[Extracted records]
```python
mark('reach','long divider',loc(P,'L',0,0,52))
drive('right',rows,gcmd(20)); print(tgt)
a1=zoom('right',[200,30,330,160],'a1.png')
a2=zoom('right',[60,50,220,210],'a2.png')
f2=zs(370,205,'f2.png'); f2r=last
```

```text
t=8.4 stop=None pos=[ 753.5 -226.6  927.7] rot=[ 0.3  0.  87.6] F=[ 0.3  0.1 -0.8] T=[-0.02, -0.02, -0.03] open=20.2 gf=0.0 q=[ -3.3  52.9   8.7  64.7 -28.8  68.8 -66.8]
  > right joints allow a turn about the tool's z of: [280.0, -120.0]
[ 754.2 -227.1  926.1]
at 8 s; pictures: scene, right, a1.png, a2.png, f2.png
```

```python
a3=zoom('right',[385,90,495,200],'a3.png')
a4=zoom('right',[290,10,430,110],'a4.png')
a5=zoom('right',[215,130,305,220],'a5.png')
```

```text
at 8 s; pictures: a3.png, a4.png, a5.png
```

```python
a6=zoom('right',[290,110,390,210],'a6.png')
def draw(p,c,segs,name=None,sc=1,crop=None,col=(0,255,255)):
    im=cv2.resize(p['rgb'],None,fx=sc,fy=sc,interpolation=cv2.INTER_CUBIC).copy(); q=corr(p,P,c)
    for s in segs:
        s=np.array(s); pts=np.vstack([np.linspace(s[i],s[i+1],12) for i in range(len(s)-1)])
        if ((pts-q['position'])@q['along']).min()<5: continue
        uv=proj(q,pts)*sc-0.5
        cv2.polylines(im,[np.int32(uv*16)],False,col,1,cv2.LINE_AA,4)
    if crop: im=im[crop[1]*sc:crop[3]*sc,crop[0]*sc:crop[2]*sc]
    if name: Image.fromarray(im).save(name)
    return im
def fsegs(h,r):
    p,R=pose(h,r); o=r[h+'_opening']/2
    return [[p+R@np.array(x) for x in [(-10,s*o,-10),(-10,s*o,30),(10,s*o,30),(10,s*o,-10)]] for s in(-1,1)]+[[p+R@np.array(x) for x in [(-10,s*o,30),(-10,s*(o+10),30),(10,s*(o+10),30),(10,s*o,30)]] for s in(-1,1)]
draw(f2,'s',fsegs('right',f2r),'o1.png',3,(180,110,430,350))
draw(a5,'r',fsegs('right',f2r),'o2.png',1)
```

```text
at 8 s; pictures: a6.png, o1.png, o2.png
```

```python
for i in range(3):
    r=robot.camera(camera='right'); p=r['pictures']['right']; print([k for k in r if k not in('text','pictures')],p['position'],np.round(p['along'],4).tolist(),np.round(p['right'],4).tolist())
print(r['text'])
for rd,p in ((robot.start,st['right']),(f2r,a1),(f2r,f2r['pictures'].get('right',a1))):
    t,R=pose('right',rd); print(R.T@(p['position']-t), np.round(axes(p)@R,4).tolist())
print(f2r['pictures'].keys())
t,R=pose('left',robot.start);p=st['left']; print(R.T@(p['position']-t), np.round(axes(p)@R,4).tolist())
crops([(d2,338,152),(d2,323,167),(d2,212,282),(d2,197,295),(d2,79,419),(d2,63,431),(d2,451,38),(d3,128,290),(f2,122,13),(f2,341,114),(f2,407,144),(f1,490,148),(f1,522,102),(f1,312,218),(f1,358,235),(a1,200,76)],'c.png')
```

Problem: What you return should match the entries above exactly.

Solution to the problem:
```python
mark('reach','long divider',loc(P,'L',0,0,52))
drive('right',rows,gcmd(20)); print(tgt)
a1=zoom('right',[200,30,330,160],'a1.png')
a2=zoom('right',[60,50,220,210],'a2.png')
f2=zs(370,205,'f2.png'); f2r=last
```

```text
t=8.4 stop=None pos=[ 753.5 -226.6  927.7] rot=[ 0.3  0.  87.6] F=[ 0.3  0.1 -0.8] T=[-0.02, -0.02, -0.03] open=20.2 gf=0.0 q=[ -3.3  52.9   8.7  64.7 -28.8  68.8 -66.8]
  > right joints allow a turn about the tool's z of: [280.0, -120.0]
[ 754.2 -227.1  926.1]
at 8 s; pictures: scene, right, a1.png, a2.png, f2.png
```

```python
a3=zoom('right',[385,90,495,200],'a3.png')
a4=zoom('right',[290,10,430,110],'a4.png')
a5=zoom('right',[215,130,305,220],'a5.png')
```

```text
at 8 s; pictures: a3.png, a4.png, a5.png
```

```python
a6=zoom('right',[290,110,390,210],'a6.png')
def draw(p,c,segs,name=None,sc=1,crop=None,col=(0,255,255)):
    im=cv2.resize(p['rgb'],None,fx=sc,fy=sc,interpolation=cv2.INTER_CUBIC).copy(); q=corr(p,P,c)
    for s in segs:
        s=np.array(s); pts=np.vstack([np.linspace(s[i],s[i+1],12) for i in range(len(s)-1)])
        if ((pts-q['position'])@q['along']).min()<5: continue
        uv=proj(q,pts)*sc-0.5
        cv2.polylines(im,[np.int32(uv*16)],False,col,1,cv2.LINE_AA,4)
    if crop: im=im[crop[1]*sc:crop[3]*sc,crop[0]*sc:crop[2]*sc]
    if name: Image.fromarray(im).save(name)
    return im
def fsegs(h,r):
    p,R=pose(h,r); o=r[h+'_opening']/2
    return [[p+R@np.array(x) for x in [(-10,s*o,-10),(-10,s*o,30),(10,s*o,30),(10,s*o,-10)]] for s in(-1,1)]+[[p+R@np.array(x) for x in [(-10,s*o,30),(-10,s*(o+10),30),(10,s*(o+10),30),(10,s*o,30)]] for s in(-1,1)]
draw(f2,'s',fsegs('right',f2r),'o1.png',3,(180,110,430,350))
draw(a5,'r',fsegs('right',f2r),'o2.png',1)
```

```text
at 8 s; pictures: a6.png, o1.png, o2.png
```

```python
for i in range(3):
    r=robot.camera(camera='right'); p=r['pictures']['right']; print([k for k in r if k not in('text','pictures')],p['position'],np.round(p['along'],4).tolist(),np.round(p['right'],4).tolist())
print(r['text'])
for rd,p in ((robot.start,st['right']),(f2r,a1),(f2r,f2r['pictures'].get('right',a1))):
    t,R=pose('right',rd); print(R.T@(p['position']-t), np.round(axes(p)@R,4).tolist())
print(f2r['pictures'].keys())
t,R=pose('left',robot.start);p=st['left']; print(R.T@(p['position']-t), np.round(axes(p)@R,4).tolist())
crops([(d2,338,152),(d2,323,167),(d2,212,282),(d2,197,295),(d2,79,419),(d2,63,431),(d2,451,38),(d3,128,290),(f2,122,13),(f2,341,114),(f2,407,144),(f1,490,148),(f1,522,102),(f1,312,218),(f1,358,235),(a1,200,76)],'c.png')
```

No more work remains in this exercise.